A mobile robot is combined with an LED tape and a servo motor to express a flower.
Player will use the VR deivce to find the lost Pokemon with the help of the 360 degree camera, the robot will be controlled by the operator using the controller. The dectection method including 150 + pictures, Labeling process and YOLO algorithm training.
We developed a game in which a path is projected on the floor using a projector, and the player traces this projected path with a Yamabico. The rule of the game is that the player who can trace the path accurately wins. Two Yamabico are used in the game. One is an automatic machine that recognizes the path with a camera and traces it automatically, and the other is a manual machine that is operated with a controller. Various events are incorporated along the way to add color to the student's life. The challenger can "graduate" if he or she can trace the path with higher accuracy than the automatic machine.

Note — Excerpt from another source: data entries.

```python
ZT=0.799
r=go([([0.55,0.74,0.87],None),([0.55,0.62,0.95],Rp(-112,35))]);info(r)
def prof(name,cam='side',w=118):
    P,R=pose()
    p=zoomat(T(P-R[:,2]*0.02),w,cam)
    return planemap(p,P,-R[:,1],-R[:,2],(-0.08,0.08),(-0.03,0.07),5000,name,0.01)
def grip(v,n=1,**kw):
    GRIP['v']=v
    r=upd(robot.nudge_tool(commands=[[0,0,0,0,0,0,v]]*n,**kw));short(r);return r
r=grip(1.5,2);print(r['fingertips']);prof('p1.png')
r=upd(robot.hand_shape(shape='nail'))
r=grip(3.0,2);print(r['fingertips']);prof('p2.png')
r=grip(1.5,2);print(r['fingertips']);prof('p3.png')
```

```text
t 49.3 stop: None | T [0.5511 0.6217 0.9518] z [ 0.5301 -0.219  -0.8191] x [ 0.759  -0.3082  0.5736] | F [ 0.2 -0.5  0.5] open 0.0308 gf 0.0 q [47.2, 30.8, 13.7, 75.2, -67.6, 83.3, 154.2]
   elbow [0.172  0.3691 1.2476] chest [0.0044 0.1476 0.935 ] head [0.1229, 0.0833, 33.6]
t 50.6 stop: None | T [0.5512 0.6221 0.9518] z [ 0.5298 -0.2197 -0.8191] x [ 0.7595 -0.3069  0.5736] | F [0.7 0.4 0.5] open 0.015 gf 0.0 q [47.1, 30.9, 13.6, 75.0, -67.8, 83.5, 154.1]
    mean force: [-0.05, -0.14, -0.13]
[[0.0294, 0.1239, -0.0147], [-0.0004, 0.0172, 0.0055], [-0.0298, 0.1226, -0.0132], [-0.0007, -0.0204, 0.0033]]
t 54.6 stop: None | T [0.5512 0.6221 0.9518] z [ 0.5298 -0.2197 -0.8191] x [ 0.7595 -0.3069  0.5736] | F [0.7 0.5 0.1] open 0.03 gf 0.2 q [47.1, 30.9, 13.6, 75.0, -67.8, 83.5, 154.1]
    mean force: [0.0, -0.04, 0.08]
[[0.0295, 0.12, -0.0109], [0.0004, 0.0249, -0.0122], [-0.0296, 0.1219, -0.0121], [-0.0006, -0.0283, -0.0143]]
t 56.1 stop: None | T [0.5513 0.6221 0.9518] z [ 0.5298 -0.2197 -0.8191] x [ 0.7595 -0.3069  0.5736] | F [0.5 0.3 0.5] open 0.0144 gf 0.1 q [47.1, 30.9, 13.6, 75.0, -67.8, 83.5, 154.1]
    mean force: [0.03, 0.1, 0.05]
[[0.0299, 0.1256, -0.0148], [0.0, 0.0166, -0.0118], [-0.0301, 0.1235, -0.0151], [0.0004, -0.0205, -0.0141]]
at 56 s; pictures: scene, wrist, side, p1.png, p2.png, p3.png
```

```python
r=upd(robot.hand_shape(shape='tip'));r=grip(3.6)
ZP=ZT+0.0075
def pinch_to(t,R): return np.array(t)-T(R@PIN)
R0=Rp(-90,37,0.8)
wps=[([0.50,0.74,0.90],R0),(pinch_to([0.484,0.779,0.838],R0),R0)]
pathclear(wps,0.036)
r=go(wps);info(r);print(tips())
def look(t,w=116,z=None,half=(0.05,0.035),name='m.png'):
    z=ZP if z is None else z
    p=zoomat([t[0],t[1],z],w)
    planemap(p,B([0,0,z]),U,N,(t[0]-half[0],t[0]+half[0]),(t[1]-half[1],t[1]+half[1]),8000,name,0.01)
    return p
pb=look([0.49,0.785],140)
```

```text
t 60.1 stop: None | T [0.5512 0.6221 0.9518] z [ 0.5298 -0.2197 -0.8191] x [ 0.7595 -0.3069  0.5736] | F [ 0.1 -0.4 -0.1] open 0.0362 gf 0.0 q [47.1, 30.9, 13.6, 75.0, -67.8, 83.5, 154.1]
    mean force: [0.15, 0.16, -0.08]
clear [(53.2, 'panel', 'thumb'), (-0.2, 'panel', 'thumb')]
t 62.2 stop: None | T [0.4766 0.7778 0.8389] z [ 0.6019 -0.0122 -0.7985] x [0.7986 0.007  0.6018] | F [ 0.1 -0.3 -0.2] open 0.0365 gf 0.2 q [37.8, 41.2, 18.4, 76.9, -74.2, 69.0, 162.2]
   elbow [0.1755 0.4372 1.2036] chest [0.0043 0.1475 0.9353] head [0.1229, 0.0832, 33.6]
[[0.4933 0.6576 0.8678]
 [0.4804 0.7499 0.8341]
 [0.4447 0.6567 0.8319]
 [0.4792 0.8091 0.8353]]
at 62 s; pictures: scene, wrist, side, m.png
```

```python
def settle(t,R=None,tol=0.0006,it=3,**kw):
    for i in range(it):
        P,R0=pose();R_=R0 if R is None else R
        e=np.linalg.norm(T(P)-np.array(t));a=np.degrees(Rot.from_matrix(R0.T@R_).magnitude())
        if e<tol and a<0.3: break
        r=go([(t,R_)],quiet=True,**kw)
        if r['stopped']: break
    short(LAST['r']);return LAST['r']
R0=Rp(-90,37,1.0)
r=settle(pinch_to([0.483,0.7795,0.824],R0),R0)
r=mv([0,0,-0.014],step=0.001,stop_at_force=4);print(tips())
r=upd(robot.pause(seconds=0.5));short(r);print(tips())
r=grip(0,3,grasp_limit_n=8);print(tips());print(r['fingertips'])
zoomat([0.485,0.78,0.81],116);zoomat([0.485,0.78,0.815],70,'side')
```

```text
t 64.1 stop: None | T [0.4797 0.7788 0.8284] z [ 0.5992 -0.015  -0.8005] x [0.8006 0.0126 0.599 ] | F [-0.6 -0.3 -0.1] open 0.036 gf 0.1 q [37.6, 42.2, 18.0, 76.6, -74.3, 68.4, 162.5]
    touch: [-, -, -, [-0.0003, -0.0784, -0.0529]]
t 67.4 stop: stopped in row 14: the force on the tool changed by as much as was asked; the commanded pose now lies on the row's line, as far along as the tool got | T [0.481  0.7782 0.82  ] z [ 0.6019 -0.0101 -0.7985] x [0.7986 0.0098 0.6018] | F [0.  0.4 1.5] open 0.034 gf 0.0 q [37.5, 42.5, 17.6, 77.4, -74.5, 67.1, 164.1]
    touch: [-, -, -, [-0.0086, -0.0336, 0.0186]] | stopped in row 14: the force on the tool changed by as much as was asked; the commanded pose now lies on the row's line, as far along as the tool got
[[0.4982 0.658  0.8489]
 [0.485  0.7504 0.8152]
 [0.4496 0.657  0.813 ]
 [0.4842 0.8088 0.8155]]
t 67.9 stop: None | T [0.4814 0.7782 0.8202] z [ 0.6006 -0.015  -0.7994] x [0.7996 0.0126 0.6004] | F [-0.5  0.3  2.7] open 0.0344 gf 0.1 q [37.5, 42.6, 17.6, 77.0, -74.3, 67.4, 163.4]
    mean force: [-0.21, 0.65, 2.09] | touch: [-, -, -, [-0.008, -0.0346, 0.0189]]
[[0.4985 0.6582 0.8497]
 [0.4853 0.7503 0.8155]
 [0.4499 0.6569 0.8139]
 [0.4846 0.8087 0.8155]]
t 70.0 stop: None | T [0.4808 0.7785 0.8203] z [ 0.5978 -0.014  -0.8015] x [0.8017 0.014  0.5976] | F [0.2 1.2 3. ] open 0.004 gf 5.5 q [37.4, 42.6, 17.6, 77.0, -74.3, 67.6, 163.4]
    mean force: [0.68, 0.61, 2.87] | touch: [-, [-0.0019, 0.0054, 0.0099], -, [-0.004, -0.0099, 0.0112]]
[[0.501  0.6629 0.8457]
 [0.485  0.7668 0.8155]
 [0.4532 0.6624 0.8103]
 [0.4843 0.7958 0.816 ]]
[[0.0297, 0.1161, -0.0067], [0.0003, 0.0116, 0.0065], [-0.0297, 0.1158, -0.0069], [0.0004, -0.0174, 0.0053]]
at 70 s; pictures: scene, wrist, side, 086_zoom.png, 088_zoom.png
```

We recreated our first Wii tank using Yamabico. We used a controller to move Yamabico in real space and simulated artillery shells in virtual space. Due to time constraints, we implemented the game from a bird's eye view, but we hope to add a camera to Yamabico in the future so that the game can be played from a first-person perspective.
A mobile robot detects fire alarm tone and detect sleeping person in a room. If a person does not wake up, the robot sprays water to alert him for safe evacuation.
Two teamates control two robots in a fishing competition held in a designated area by scoring points against each other. Then they will challenge the final boss. A camera recognizes the color brought by the robots and identifies the robots' positions to score points.
For people who can't wake up when their alarm clock goes off, we've made it so you can't turn off your alarm without doing sit-ups. If you ignore it and continue sleeping, you will be sprayed with mist.
A romance simulation robot that uses ChatGPT and speech-to-speech, both of which are very popular today. The ChatGPT API enables natural conversation with the user and a rating of the robot's seduction skills. This is a very practical robot in this day and age of declining birthrates due to young people falling out of love and marriage. It is regrettable that voice recognition was not available.
We made the laboratory robot Yamahiko beego wear Yankee cosplay and implemented wheelie running! ! Wheelie driving is performed using PID control by converting distance information from the floor obtained by a two-dimensional range sensor into a posture angle. Also, bike sounds are played according to the riding speed. All cosplay costumes are handmade using items purchased at 100 yen stores.
This system consists of a combination of voice recognition and robot control. The user's voice is obtained via WebAudioAPI and processed by the Flask application server. The Flask application runs in a Docker container, and the Goal determination PC recognizes QR codes and manages the entire system. This allows remote control of multiple robots via voice commands.
We have developed a quiz game that can be enjoyed with facial expressions, with the concept of bringing enjoyment and smiles to everyone who devote themselves to research every day. Participants are asked to line up in a line, and the robot comes in front of them one by one and asks them a question. What's interesting is that the robot reads human facial expressions and changes its response accordingly. This unique system gives the robot a chance to respond if the person smiles, and if a participant shows an angry expression, the robot skips the participant while showing a frightened response.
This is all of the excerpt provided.